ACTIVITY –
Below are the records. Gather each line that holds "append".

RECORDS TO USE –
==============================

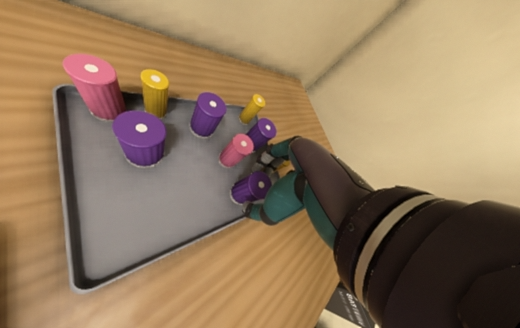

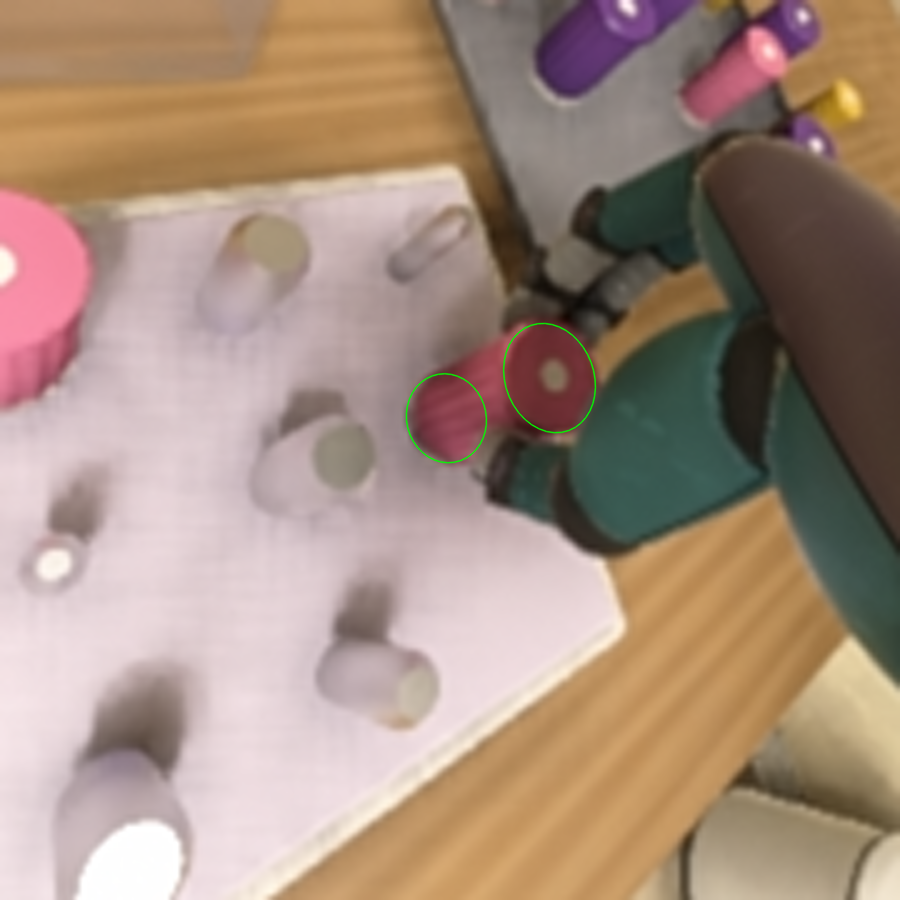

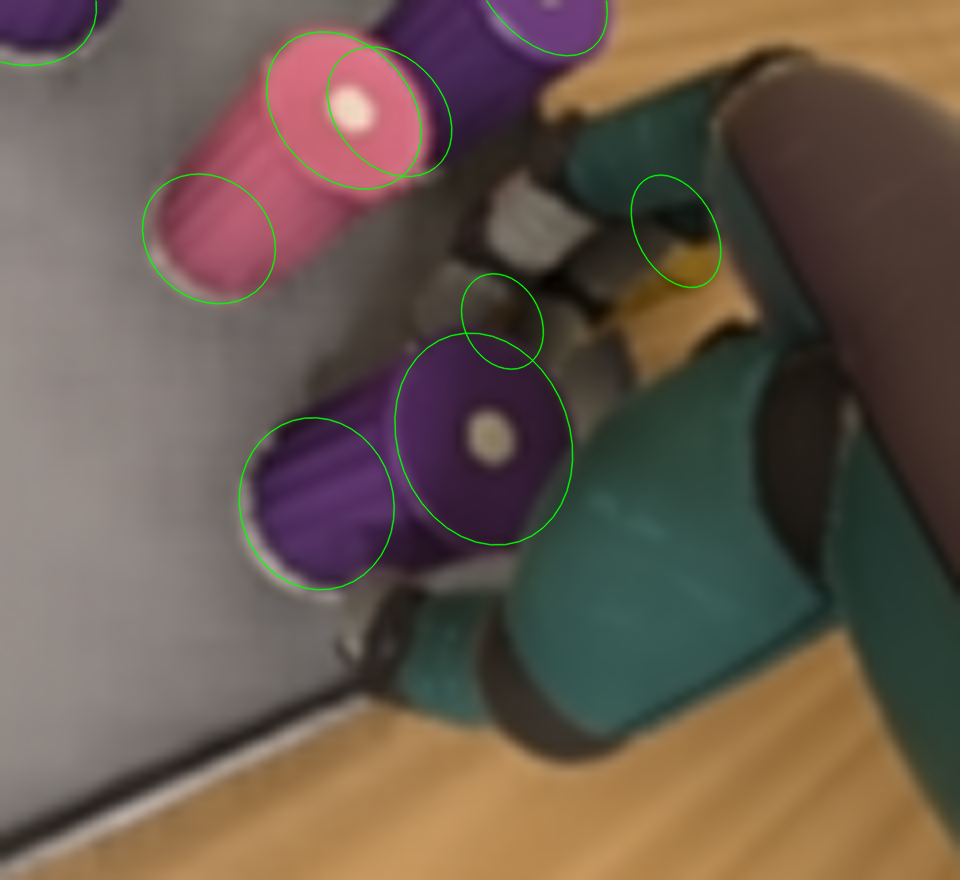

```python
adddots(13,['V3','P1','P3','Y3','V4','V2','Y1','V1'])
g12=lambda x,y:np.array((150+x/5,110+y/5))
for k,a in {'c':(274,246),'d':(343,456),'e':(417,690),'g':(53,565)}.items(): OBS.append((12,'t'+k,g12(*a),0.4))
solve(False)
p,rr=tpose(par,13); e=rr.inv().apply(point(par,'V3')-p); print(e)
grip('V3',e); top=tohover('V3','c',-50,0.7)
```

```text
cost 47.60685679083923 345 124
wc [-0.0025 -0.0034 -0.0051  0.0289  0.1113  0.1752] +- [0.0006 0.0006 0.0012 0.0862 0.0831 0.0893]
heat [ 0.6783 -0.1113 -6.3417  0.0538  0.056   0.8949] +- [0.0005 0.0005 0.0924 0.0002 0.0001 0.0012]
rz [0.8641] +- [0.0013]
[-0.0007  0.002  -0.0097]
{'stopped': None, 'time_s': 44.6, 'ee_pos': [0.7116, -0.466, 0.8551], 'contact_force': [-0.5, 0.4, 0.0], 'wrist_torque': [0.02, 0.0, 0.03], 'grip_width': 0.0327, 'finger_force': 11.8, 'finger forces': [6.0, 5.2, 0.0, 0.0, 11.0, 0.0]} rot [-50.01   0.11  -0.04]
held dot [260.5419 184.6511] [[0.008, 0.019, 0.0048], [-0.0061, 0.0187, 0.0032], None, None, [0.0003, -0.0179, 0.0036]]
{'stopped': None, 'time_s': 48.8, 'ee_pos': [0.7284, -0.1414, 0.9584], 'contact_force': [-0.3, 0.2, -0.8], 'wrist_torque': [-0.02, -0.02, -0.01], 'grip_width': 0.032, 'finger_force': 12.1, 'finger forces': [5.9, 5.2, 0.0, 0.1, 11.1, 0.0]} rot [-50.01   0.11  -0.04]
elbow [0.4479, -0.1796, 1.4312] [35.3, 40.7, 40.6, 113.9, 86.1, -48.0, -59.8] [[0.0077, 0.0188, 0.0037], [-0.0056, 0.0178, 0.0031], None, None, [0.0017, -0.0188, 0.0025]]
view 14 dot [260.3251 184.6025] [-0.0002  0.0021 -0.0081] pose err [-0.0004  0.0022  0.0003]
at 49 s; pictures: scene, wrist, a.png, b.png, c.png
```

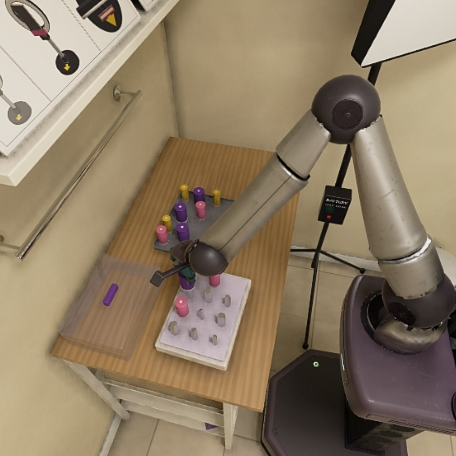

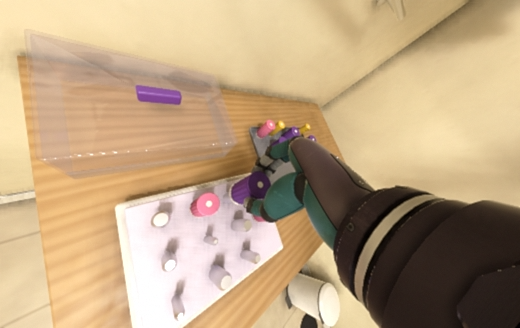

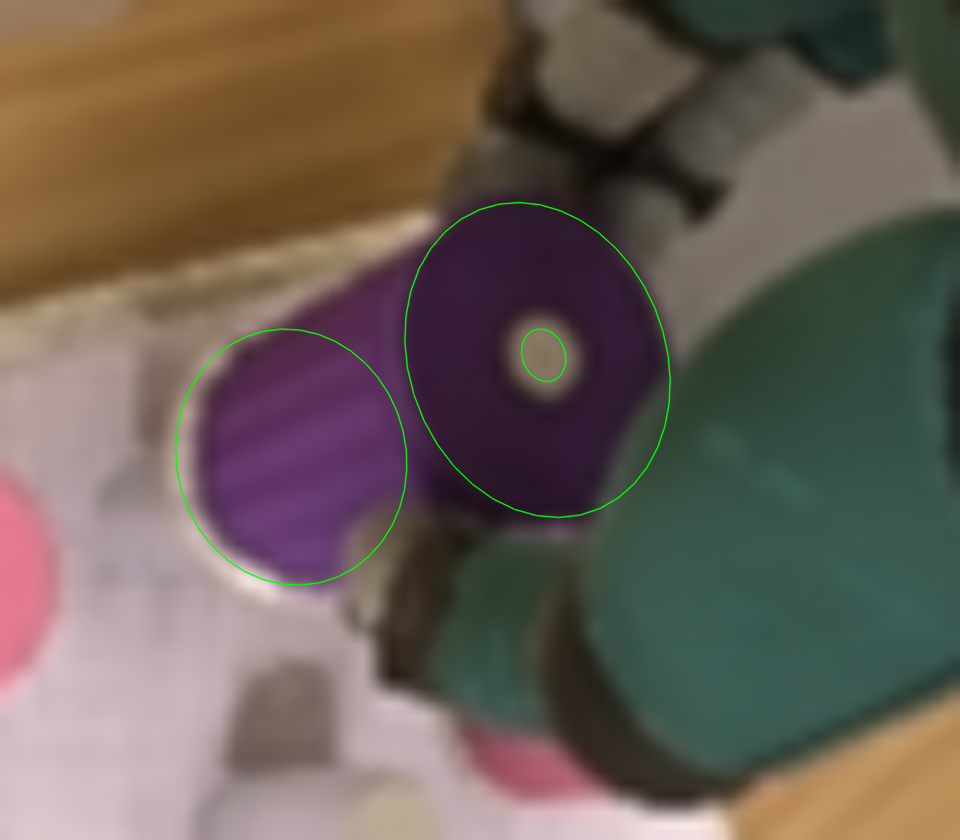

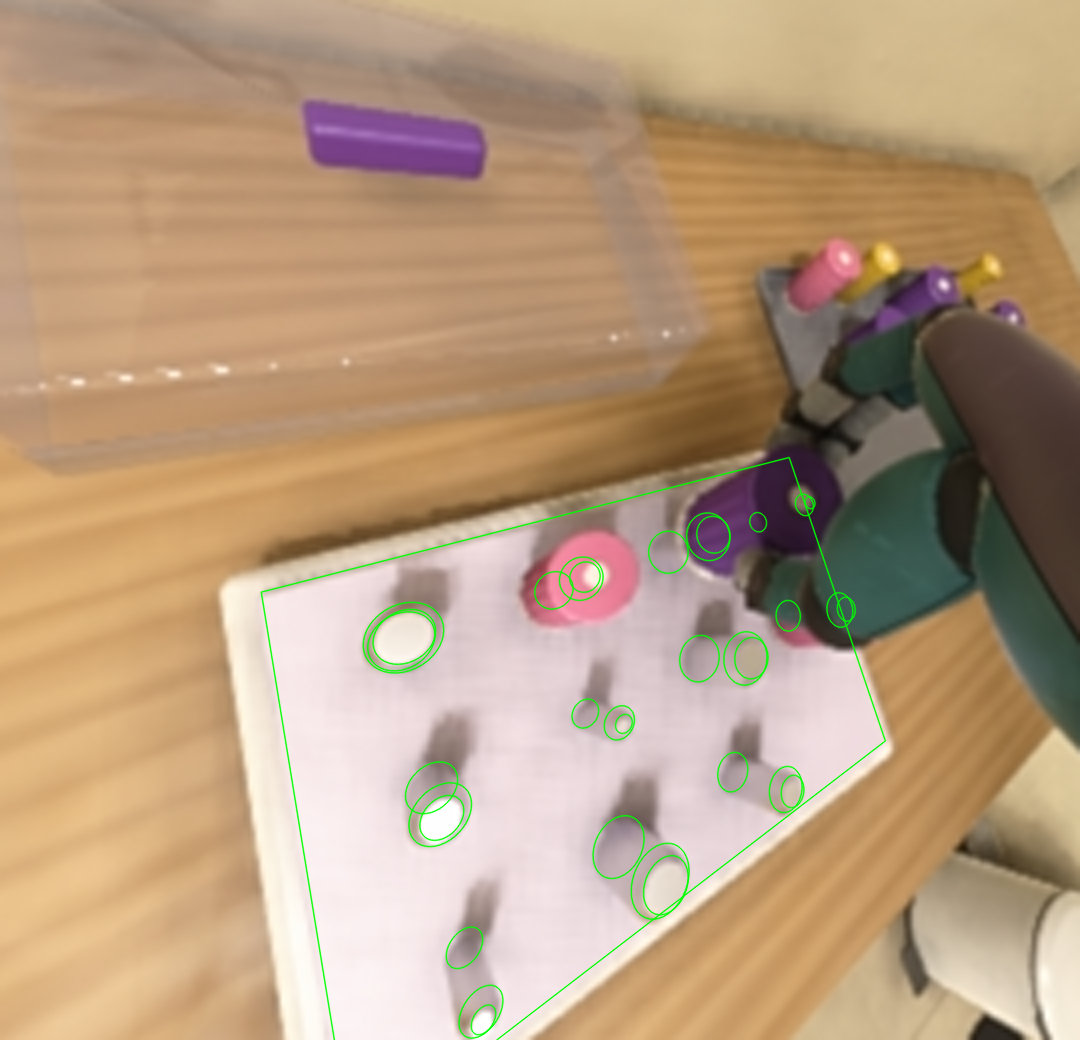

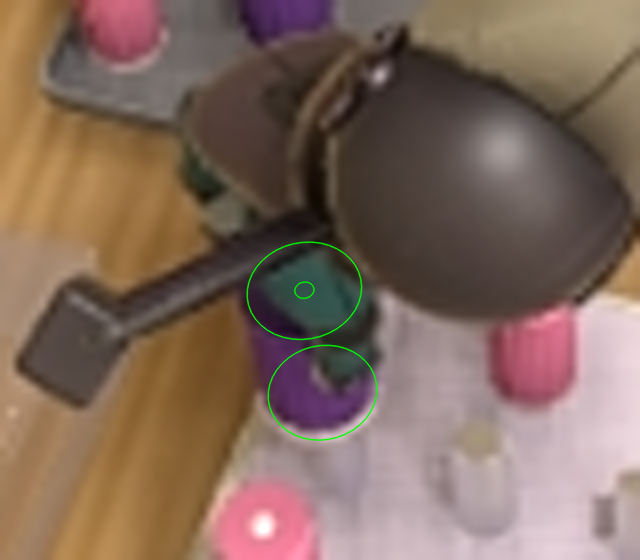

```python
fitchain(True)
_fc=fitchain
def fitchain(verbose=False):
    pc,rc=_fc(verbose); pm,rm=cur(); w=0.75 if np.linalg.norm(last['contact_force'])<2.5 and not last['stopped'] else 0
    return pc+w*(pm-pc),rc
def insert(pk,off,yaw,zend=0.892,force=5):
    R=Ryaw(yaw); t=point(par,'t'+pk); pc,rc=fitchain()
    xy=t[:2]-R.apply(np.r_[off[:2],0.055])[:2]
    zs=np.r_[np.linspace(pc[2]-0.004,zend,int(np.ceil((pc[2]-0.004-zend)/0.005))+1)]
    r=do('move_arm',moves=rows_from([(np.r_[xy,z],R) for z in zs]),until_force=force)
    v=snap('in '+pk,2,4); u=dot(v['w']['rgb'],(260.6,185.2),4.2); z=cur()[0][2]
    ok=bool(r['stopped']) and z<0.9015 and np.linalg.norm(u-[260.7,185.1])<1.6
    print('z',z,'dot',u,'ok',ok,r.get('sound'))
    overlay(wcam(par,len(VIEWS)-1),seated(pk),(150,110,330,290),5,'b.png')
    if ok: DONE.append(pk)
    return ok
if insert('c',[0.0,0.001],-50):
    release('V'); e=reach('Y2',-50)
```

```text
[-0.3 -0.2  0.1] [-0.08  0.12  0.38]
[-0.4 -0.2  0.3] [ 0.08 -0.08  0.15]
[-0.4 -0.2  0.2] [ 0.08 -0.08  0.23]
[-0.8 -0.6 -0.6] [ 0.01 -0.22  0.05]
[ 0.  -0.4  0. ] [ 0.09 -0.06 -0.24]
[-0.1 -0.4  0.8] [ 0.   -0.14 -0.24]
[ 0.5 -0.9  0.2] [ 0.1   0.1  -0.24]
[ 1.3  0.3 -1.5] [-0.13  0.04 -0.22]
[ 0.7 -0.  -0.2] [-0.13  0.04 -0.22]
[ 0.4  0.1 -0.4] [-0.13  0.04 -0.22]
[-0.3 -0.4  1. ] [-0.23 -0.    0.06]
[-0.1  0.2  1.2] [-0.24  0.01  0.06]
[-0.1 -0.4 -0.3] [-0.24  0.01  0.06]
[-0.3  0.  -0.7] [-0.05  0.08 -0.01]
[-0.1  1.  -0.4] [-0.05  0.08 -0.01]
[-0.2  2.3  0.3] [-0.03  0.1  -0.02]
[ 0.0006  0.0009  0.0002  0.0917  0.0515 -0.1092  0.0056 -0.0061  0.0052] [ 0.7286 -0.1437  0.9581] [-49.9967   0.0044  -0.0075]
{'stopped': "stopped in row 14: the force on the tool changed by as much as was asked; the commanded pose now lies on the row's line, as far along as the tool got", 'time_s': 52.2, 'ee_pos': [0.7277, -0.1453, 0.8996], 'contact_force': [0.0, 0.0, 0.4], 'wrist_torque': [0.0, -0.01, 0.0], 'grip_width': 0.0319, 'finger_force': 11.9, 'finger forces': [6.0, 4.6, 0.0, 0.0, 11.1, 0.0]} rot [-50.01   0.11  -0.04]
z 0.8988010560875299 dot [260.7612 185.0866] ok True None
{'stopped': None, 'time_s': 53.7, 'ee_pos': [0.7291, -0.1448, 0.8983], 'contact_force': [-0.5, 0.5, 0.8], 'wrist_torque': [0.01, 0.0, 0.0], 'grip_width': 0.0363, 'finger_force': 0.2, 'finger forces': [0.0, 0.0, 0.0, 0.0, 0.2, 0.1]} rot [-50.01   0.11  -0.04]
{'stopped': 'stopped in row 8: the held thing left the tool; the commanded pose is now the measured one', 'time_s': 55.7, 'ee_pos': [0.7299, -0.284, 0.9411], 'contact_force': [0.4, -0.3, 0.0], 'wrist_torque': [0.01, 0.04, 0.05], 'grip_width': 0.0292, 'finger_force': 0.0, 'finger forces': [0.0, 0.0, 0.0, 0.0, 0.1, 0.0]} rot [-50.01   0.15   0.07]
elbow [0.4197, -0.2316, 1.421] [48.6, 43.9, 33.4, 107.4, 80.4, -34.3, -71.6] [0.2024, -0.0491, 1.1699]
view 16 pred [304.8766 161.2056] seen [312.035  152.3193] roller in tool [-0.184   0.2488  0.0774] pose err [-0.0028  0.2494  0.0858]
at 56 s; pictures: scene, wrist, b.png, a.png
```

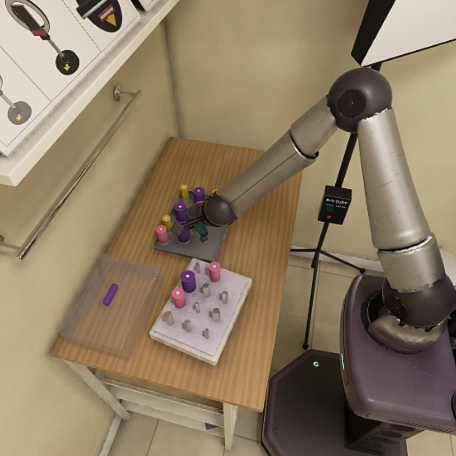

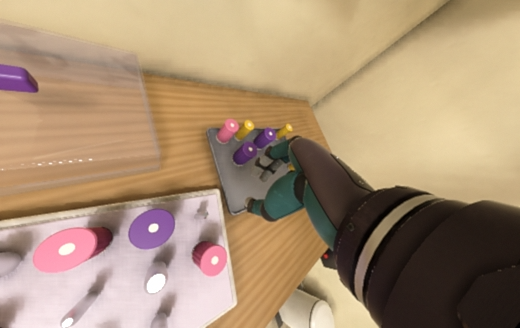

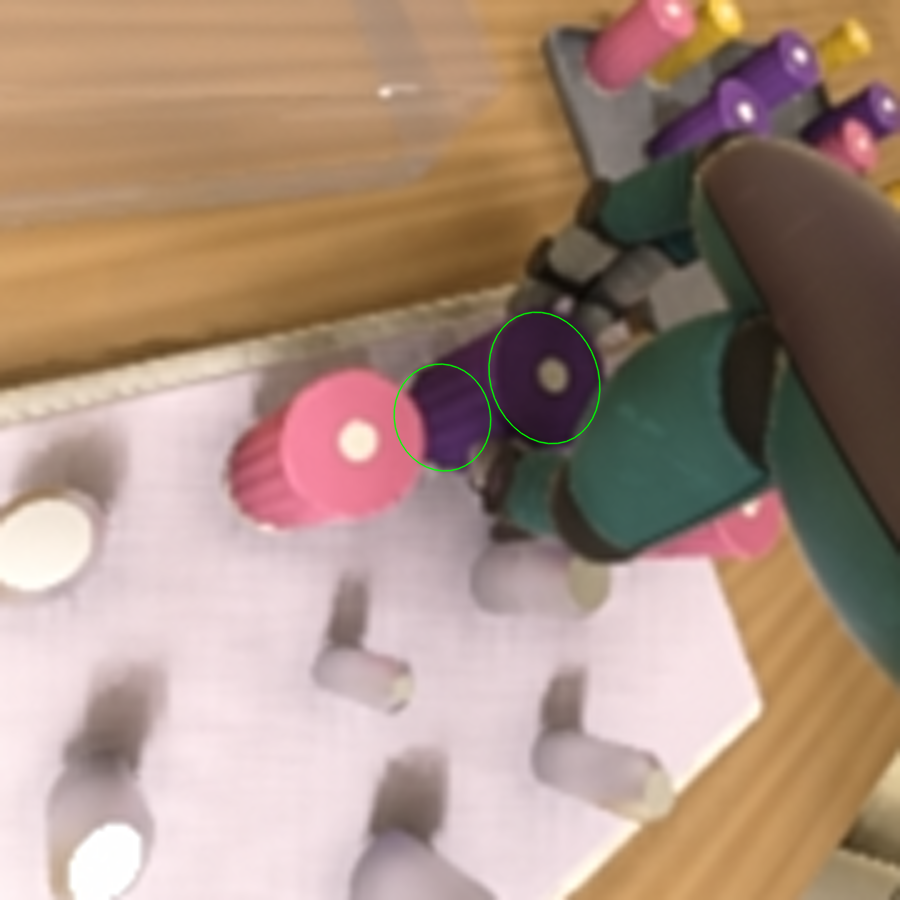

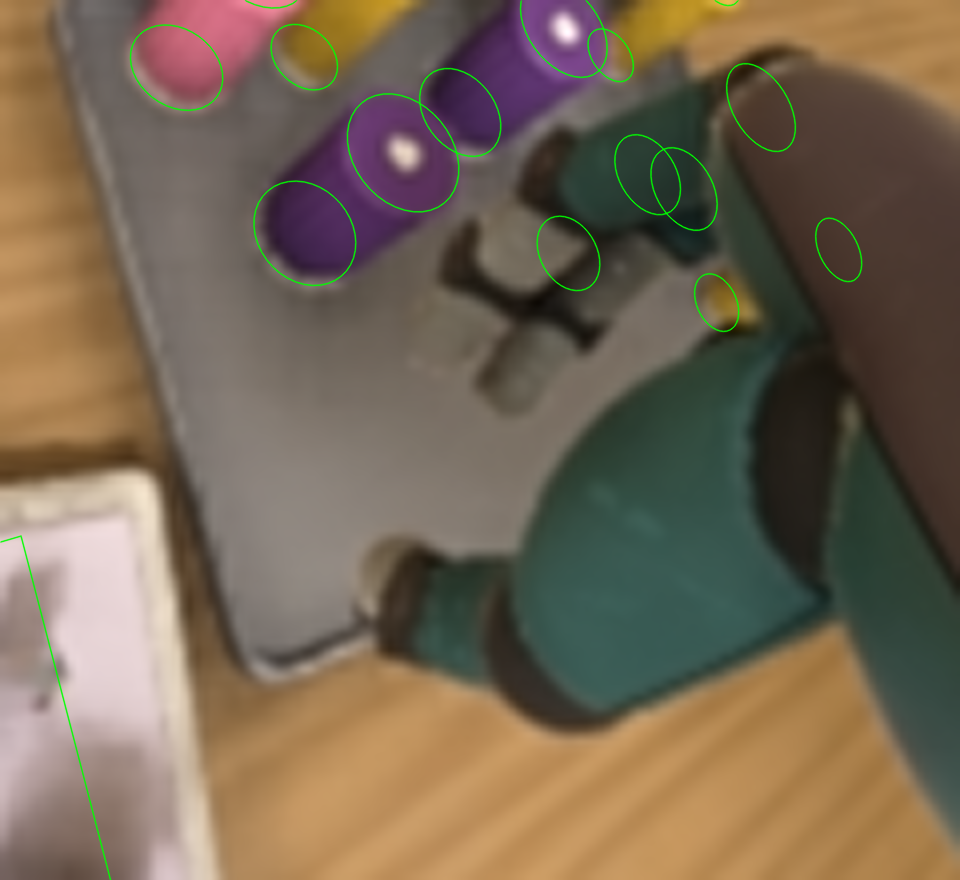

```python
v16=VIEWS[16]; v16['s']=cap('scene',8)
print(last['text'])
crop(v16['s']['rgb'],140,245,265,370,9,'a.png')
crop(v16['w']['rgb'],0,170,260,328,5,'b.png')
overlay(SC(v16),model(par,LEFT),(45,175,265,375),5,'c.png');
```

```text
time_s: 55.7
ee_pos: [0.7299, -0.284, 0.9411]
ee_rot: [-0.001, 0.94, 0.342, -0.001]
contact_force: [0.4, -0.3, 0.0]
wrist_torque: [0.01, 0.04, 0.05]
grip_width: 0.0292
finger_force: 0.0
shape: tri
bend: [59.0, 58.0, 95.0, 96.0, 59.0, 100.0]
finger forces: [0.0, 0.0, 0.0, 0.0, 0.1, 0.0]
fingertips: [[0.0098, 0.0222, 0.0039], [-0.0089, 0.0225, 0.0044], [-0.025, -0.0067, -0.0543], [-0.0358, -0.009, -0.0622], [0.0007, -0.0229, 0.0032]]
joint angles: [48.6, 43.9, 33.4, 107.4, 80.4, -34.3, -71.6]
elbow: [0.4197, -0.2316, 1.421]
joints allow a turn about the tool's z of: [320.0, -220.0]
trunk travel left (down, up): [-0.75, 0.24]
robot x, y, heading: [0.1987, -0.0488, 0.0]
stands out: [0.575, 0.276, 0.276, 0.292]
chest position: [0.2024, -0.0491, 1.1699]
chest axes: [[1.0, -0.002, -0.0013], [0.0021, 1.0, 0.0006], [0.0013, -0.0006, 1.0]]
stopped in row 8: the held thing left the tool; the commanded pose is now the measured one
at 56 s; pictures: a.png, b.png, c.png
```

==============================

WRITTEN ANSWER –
for k,a in {'c':(274,246),'d':(343,456),'e':(417,690),'g':(53,565)}.items(): OBS.append((12,'t'+k,g12(*a),0.4))
    if ok: DONE.append(pk)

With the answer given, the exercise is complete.